Questi stessi settori considerano che l’insistenza nell’indagine sul golpe e la repressione franchista induca un’idealizzazione della Seconda Repubblica. Criticano la visione irenista di qualcuno su questi anni. Dietro questa posizione si nasconde di solito l’idea che la Repubblica fu responsabile della propria fine. Si giustifica così quello che è successo dopo, non apertamente, ma come conseguenza del processo che si è aperto nel 1931. Da qui l’insistenza a parlare della Seconda Repubblica e della guerra civile come se fosse un solo periodo. 

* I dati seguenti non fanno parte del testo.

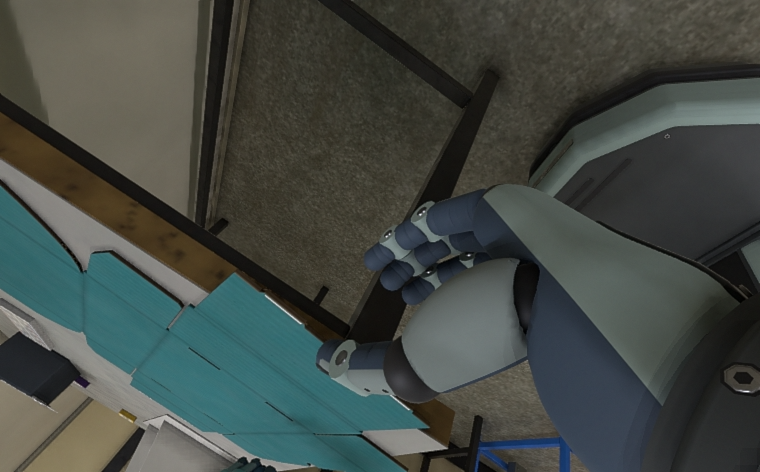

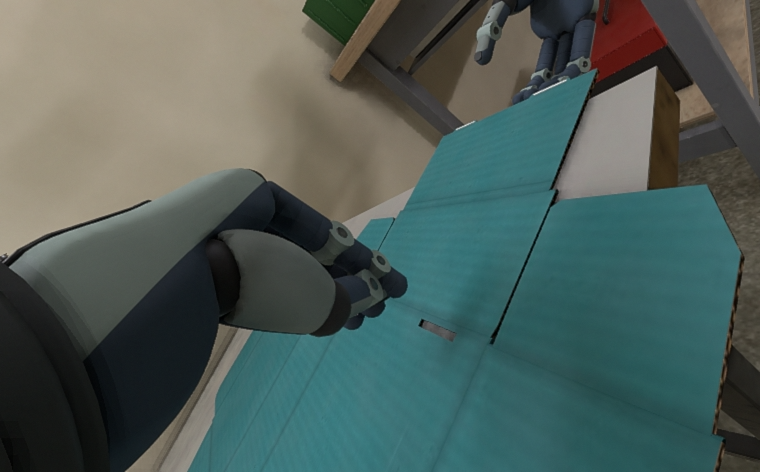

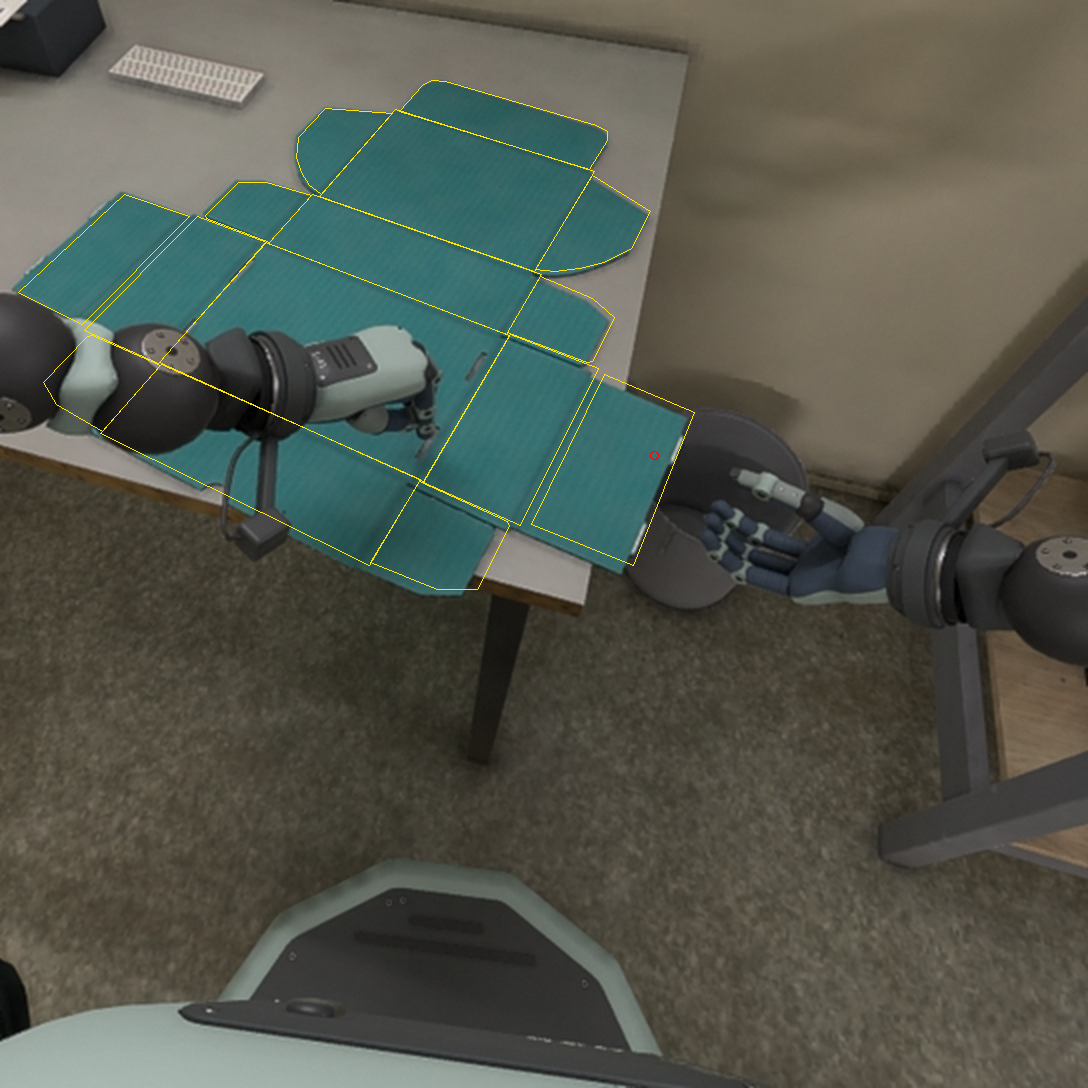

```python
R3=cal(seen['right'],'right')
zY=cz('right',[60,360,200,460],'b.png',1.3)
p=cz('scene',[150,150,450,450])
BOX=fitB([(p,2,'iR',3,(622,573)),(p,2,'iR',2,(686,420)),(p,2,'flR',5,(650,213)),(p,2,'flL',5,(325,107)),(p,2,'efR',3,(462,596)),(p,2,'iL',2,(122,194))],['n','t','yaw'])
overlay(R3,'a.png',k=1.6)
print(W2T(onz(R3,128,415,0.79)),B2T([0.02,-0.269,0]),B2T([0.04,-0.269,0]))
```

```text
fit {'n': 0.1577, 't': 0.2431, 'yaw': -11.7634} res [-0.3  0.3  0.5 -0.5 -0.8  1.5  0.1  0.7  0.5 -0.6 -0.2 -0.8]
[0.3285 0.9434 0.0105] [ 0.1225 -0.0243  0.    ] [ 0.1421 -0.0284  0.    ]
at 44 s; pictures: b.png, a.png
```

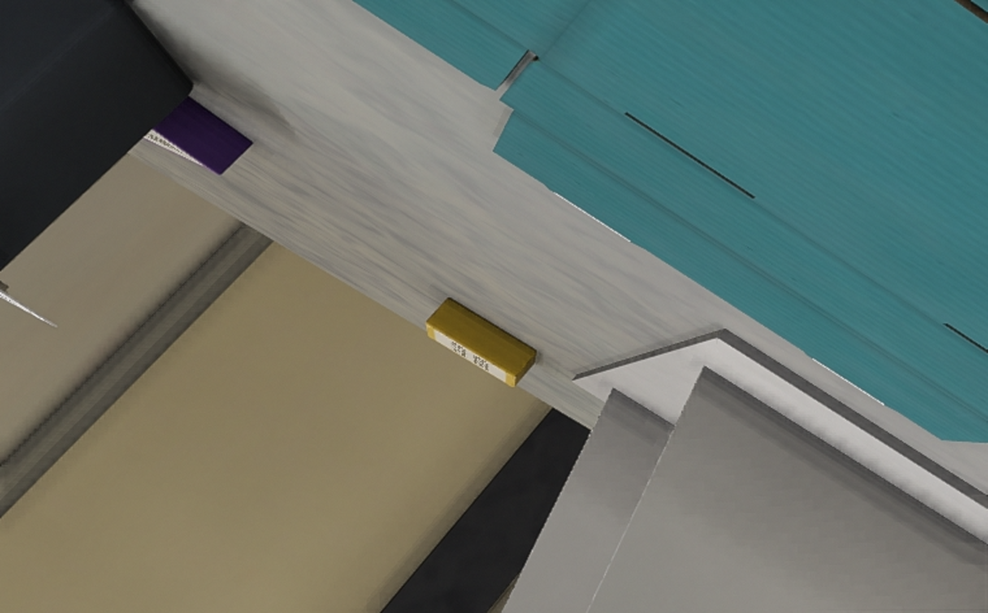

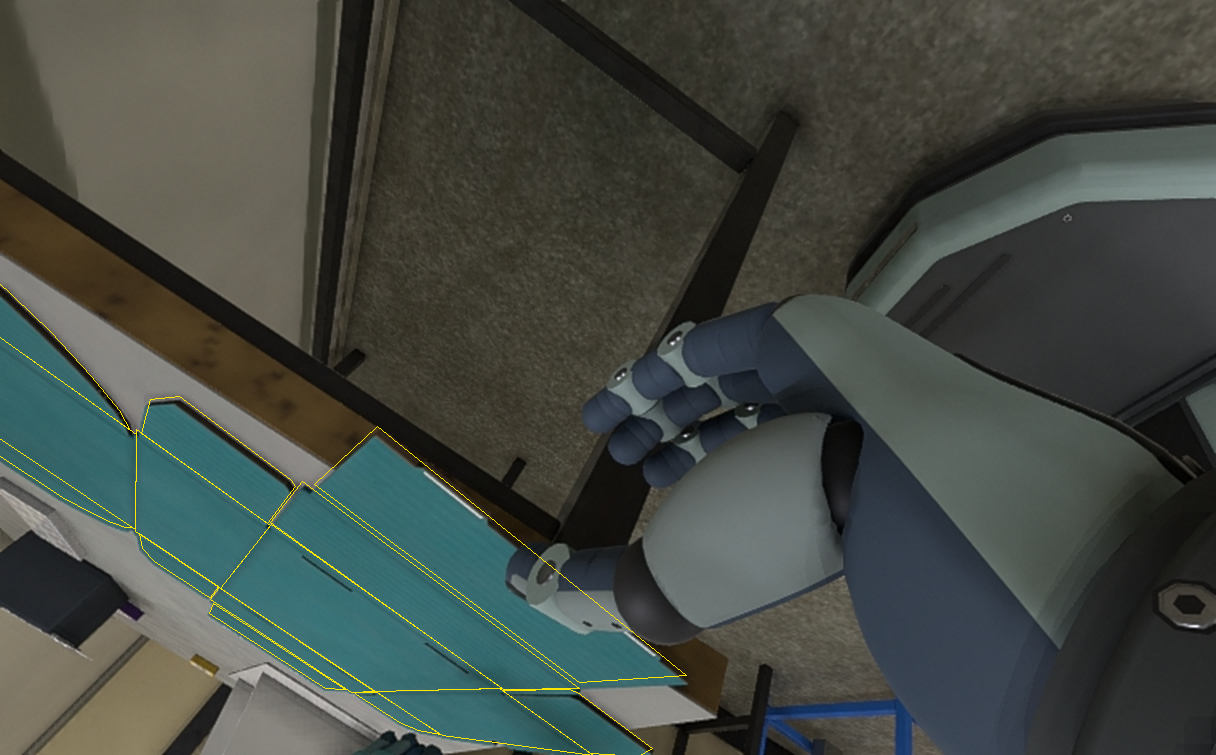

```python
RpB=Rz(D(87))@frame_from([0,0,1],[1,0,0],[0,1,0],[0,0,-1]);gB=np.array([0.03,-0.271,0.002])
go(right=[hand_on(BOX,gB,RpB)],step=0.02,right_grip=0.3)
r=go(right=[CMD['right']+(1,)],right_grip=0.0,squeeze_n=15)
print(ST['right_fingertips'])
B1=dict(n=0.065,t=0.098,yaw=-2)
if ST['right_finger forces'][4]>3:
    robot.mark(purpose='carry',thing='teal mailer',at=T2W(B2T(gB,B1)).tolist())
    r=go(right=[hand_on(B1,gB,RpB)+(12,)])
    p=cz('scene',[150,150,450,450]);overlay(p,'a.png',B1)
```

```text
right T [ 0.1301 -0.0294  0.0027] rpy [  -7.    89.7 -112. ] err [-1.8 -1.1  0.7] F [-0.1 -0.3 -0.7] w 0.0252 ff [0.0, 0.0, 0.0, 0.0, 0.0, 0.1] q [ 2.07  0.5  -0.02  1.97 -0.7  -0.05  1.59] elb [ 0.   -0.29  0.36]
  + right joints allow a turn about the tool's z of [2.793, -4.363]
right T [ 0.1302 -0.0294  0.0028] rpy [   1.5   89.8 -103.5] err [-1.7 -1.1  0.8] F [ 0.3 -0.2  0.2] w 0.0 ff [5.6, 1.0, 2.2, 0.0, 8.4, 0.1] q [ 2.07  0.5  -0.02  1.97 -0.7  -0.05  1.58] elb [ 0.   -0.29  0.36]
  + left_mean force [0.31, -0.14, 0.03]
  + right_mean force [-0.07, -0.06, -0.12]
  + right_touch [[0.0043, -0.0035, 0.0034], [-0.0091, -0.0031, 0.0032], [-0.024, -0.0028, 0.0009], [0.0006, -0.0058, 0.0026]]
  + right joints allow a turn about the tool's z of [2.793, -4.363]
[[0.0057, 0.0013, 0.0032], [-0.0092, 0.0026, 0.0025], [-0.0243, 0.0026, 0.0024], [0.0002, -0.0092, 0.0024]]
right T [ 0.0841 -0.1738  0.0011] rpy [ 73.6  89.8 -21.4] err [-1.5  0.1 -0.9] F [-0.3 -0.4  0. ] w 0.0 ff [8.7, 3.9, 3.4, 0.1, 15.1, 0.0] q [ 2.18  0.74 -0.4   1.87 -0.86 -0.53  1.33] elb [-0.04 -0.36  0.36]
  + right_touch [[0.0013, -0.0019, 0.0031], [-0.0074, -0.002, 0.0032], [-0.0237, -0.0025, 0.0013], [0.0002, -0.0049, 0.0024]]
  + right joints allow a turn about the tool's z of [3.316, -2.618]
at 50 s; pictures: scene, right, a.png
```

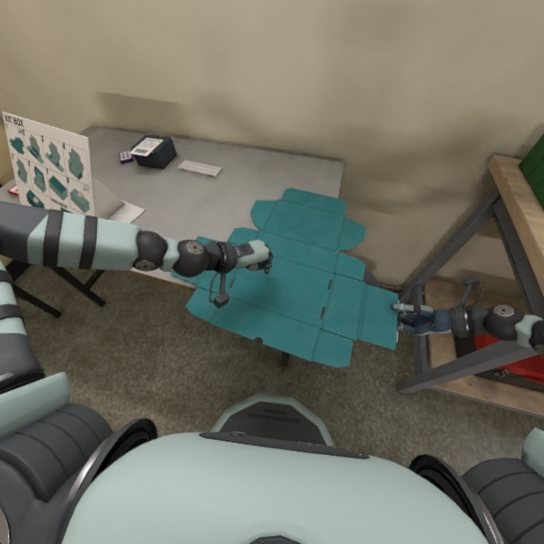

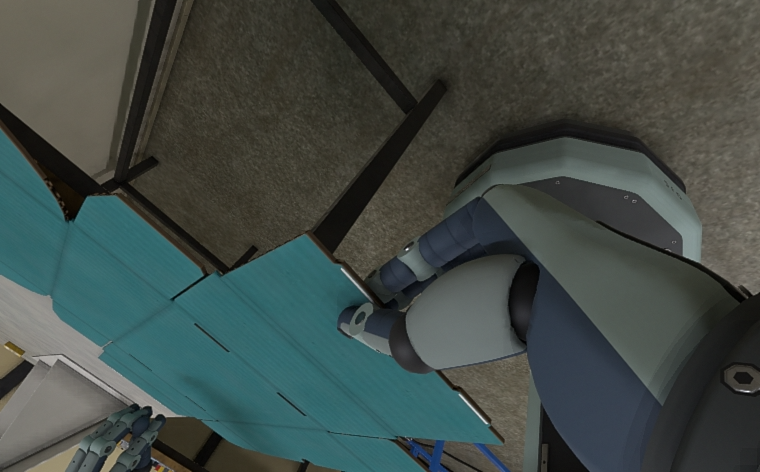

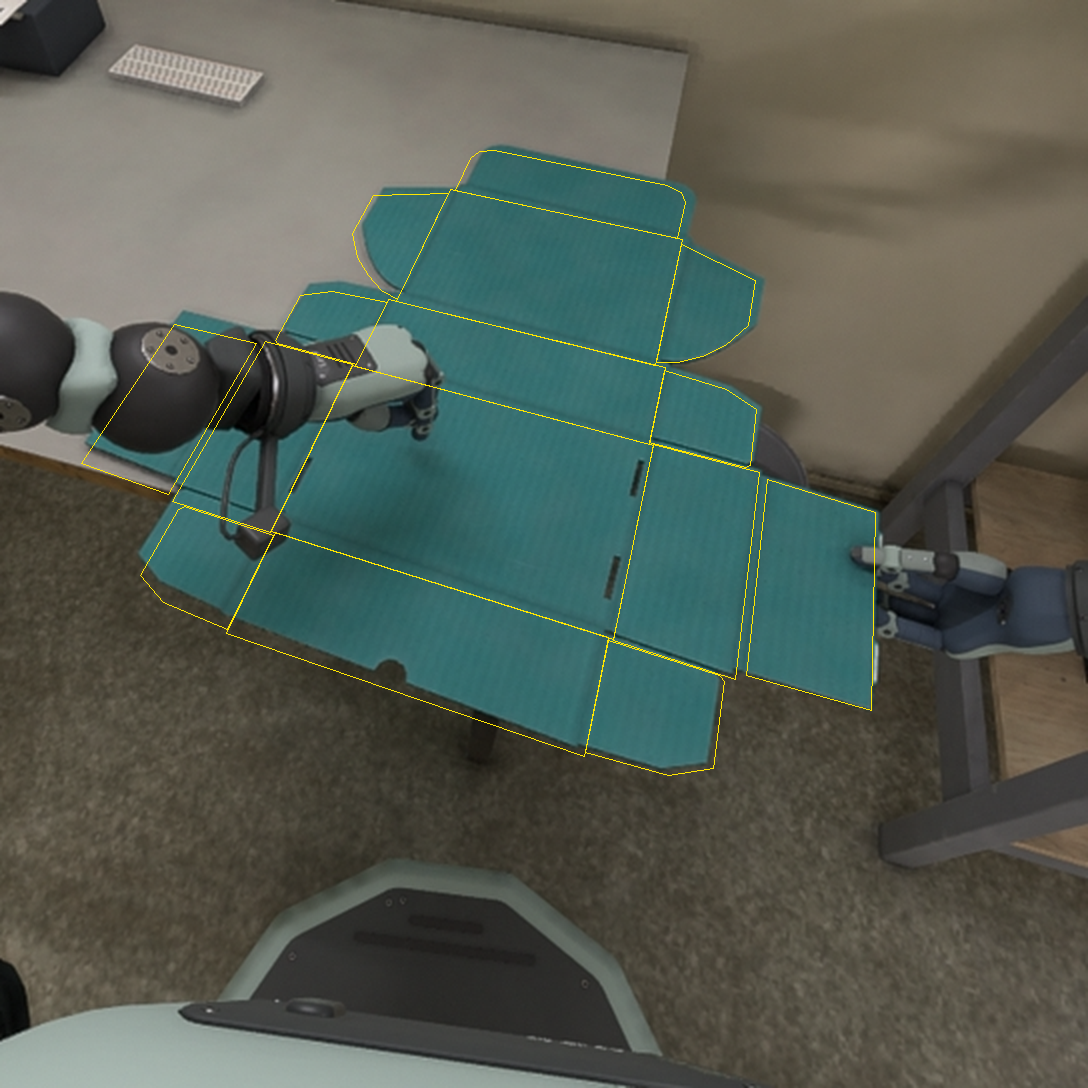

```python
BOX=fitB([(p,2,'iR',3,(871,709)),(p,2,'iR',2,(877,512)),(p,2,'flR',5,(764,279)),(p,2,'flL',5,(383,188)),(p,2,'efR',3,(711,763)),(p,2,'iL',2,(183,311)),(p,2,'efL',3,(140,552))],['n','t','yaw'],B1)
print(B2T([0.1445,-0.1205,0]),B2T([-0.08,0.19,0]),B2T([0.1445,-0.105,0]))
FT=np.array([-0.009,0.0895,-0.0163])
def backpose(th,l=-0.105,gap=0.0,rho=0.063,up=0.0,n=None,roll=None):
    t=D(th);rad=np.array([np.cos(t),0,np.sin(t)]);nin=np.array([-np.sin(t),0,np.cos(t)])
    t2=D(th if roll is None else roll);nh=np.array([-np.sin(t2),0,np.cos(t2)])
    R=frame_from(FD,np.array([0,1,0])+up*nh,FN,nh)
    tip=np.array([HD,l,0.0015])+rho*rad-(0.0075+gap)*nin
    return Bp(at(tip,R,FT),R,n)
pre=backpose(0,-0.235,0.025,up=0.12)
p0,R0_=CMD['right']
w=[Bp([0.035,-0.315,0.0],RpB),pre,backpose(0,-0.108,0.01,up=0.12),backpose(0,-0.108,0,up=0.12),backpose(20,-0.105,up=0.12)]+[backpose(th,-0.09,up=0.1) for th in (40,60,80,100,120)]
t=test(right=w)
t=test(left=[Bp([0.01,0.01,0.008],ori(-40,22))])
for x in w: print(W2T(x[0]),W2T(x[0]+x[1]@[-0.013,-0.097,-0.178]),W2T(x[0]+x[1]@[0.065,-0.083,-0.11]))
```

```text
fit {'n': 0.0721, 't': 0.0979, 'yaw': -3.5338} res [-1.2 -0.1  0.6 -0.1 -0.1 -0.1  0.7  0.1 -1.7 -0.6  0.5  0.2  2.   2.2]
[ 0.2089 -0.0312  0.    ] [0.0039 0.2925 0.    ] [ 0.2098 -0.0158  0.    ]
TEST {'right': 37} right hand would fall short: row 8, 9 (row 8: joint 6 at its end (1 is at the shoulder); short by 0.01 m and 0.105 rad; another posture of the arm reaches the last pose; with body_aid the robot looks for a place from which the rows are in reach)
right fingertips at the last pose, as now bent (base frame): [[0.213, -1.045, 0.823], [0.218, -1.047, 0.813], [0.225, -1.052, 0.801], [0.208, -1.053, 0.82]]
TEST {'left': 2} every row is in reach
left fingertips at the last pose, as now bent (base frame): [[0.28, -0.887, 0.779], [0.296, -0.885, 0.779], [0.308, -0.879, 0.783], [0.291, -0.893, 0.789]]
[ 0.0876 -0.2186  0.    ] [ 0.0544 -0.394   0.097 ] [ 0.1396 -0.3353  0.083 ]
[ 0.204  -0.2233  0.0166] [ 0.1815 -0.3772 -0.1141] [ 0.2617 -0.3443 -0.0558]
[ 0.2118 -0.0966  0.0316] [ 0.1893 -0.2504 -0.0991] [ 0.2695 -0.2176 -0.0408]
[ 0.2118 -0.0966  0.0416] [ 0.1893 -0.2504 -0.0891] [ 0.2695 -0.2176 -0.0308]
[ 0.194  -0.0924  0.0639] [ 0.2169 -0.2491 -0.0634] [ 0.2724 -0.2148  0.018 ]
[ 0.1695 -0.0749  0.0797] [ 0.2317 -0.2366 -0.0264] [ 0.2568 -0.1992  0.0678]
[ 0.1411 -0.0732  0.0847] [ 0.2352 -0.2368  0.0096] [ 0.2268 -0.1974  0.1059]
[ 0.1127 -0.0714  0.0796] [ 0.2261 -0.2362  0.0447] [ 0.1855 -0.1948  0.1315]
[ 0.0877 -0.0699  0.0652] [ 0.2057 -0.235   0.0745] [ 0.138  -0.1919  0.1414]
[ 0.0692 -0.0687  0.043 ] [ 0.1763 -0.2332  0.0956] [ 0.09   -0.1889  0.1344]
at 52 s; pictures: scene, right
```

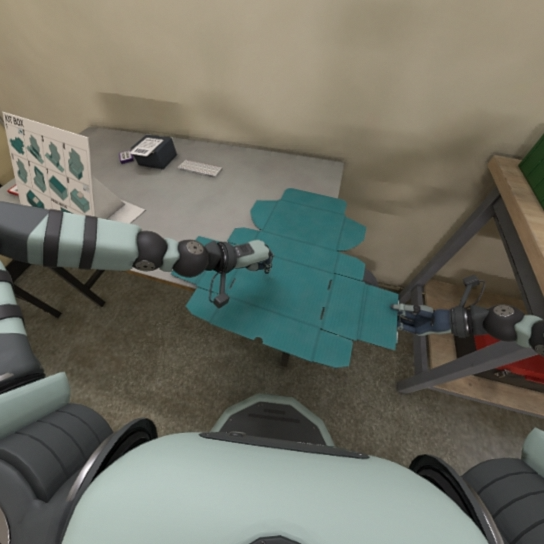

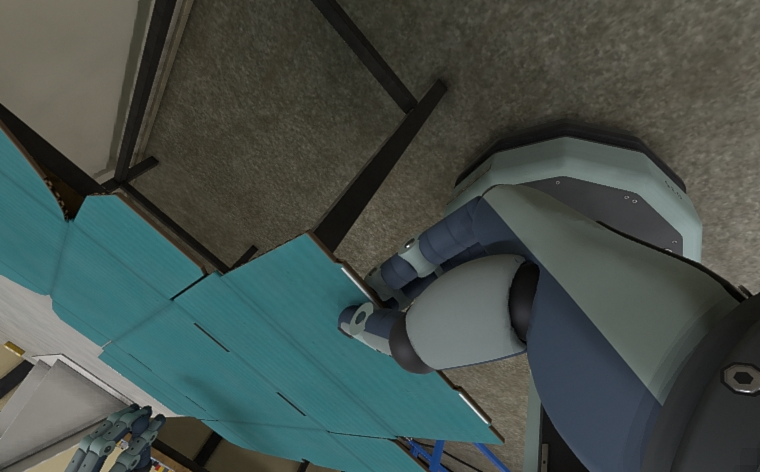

Inoltre c’è un’altra questione di fondo. Il modello della transizione esige un’interpretazione del passato che implichi la negazione dell’esperienza repubblicana come ultimo riferimento democratico prima della Costituzione del 1978. Diciamo che sono dei processi storici che si escludono. I difensori ad oltranza del modello di transizione che si è lentamente aperto dopo la morte di Franco pensano che bisogna lasciare da parte la Repubblica, il golpe e la dittatura perché tutto possa seguire il suo corso, e quelli che sostengono che bisogna tener conto di questo passato pensano che il processo di transizione si è svolto nelle condizioni che implicavano un continuismo che comprometteva il futuro, e il rifiuto ad affrontare tutta una serie di questioni importanti che, presto o tardi, avrebbero finito per emergere. Il problema di fondo è stato esposto, a suo modo, dal luogotenente-generale Sabino Fernández Campos, conte di Latores e segretario della Casa Reale : “Tutti devono sforzarsi di tacere quello che è necessario tacere perché le cose ormai stabilite bene non cambino”. La conclusione è chiara: il franchismo non è avvenuto invano e la Spagna attuale viene da lui.
NdlT
* F. Espinosa Maestre mette esplicitamente in causa il best-seller del 2001, I Soldati di Salamina, che, di fatto, porta in scena due eroi, il fascista Rafael Sánchez Mazas, e il soldato repubblicano Miralles. Si potrebbe aggiungere, nel cinema, Ballata dell’odio e dell’amore (2011) di Alex de la Iglesia, una cui immagine mostra una donna, che simbolizza la Spagna, letteralmente lacerata tra i due campi.
NdE
*La Causa general instruida por el Ministerio Fiscal sobre la dominación roja en España (Causa generale istruita dal ministero pubblico sul dominio rosso in Spagna) fu una delle armi della repressione e della propaganda franchista dopo la guerra civile. Instaurata nel 1940 e in vigore fino al 1969, fu un’enorme istruzione per” conoscere il senso, l’ampiezza e le manifestazioni più importanti dell’attività criminale delle forze sovversive che, nel 1936, hanno apertamente attaccato l’esistenza e i valori essenziali della patria, salvati in estremo, e provvidenzialmente, dal movimento liberatore”. Diretta da un procuratore speciale, ha accumulato 4 000 casse di documenti sui “crimini rossi” dal 1931 al 1939, oggi depositate agli Archivi storici nazionali di Madrid.